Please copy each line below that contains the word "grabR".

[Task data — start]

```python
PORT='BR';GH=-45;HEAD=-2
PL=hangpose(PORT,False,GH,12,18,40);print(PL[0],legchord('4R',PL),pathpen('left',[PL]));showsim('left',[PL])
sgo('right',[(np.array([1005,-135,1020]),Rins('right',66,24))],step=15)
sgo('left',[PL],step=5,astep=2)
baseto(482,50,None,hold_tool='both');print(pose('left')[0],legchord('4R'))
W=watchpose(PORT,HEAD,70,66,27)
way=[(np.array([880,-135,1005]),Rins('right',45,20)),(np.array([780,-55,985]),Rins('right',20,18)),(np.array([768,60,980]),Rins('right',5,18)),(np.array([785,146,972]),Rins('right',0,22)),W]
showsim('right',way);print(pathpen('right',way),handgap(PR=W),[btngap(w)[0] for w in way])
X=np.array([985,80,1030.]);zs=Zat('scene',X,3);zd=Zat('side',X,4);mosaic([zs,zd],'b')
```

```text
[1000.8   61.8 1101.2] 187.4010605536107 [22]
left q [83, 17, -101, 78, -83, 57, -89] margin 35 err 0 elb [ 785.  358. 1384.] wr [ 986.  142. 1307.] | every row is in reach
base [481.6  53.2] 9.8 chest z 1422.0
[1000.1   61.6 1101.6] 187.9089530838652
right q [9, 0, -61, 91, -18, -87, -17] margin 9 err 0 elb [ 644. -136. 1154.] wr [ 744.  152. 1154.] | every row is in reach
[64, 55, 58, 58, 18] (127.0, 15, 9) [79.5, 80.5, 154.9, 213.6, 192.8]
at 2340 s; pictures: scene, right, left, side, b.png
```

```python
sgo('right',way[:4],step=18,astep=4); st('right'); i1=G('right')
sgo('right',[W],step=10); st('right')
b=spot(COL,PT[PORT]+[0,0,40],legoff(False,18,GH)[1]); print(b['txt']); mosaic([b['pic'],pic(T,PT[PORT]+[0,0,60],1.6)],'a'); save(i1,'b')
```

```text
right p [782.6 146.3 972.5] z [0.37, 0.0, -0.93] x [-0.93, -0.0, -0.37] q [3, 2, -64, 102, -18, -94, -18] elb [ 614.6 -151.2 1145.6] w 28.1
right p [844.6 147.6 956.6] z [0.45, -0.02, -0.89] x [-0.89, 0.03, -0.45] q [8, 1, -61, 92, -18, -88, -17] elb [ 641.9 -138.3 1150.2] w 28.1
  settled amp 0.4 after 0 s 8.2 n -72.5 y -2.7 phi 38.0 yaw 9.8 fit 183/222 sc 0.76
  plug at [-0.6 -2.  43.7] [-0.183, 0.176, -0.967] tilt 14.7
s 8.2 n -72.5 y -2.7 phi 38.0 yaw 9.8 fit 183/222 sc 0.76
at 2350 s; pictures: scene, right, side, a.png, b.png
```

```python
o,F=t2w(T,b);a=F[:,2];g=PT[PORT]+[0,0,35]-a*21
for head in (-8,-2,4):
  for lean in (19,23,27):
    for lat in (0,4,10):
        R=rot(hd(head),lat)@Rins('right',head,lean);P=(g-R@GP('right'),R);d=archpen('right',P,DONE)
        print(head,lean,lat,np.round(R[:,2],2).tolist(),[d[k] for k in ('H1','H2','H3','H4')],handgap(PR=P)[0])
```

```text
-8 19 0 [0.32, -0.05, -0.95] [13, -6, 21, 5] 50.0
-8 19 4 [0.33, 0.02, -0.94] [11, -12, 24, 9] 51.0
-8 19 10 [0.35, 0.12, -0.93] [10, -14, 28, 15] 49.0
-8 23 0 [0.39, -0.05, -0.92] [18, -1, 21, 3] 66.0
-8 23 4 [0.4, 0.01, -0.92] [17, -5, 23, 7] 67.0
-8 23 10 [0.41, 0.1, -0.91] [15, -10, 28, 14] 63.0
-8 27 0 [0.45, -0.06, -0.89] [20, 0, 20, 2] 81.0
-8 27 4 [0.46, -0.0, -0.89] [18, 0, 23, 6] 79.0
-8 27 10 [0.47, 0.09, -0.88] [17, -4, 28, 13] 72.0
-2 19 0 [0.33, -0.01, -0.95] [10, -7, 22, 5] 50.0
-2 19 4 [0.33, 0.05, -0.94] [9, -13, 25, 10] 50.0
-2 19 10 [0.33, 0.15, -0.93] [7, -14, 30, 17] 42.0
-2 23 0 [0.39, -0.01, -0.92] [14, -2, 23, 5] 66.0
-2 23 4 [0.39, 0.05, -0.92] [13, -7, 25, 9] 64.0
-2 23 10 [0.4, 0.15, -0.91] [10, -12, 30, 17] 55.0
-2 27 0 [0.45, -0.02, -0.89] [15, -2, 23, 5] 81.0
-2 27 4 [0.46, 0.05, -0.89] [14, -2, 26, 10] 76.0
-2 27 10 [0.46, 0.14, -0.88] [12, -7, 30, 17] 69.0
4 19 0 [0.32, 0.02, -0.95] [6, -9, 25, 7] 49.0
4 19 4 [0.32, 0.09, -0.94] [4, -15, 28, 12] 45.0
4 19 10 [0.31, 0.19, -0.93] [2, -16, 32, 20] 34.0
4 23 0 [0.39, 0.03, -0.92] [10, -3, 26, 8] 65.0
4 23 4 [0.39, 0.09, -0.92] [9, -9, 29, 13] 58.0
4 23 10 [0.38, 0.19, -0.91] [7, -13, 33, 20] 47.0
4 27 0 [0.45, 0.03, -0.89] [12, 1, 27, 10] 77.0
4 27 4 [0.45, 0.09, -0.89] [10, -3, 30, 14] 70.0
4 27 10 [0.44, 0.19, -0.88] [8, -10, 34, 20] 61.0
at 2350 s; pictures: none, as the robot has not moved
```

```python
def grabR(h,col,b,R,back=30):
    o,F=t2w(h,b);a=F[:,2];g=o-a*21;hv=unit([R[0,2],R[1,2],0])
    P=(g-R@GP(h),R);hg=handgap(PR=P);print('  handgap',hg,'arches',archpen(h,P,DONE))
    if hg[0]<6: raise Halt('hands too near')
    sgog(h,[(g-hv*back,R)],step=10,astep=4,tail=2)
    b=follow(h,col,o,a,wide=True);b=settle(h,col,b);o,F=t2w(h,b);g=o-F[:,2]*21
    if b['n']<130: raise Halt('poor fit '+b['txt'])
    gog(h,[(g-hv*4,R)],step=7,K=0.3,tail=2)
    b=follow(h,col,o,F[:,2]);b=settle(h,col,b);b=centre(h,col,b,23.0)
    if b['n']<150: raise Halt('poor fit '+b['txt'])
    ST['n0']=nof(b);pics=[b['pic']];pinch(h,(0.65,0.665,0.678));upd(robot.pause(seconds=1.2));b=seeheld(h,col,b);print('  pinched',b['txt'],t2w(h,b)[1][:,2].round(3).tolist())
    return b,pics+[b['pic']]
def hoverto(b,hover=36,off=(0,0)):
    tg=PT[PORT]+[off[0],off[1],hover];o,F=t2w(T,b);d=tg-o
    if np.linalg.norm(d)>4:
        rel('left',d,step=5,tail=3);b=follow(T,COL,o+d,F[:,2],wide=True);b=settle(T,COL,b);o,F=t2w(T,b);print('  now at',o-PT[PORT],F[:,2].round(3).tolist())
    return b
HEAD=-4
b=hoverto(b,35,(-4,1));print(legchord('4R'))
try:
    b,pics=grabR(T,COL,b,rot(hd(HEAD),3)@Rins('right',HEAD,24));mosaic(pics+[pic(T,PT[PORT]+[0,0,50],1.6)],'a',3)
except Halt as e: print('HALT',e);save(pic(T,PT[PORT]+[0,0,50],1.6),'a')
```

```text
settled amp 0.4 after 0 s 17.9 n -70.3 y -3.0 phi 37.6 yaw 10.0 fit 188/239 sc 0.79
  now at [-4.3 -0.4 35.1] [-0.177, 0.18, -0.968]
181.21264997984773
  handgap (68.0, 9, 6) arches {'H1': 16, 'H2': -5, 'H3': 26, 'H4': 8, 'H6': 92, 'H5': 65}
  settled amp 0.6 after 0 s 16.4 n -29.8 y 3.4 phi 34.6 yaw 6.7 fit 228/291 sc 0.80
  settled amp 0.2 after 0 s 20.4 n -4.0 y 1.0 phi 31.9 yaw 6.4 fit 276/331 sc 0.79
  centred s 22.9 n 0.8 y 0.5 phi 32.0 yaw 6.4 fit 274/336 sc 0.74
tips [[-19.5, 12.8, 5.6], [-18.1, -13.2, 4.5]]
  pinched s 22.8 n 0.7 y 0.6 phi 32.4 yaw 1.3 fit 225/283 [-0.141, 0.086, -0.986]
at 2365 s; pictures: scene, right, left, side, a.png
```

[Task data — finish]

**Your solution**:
def grabR(h,col,b,R,back=30):
    b,pics=grabR(T,COL,b,rot(hd(HEAD),3)@Rins('right',HEAD,24));mosaic(pics+[pic(T,PT[PORT]+[0,0,50],1.6)],'a',3)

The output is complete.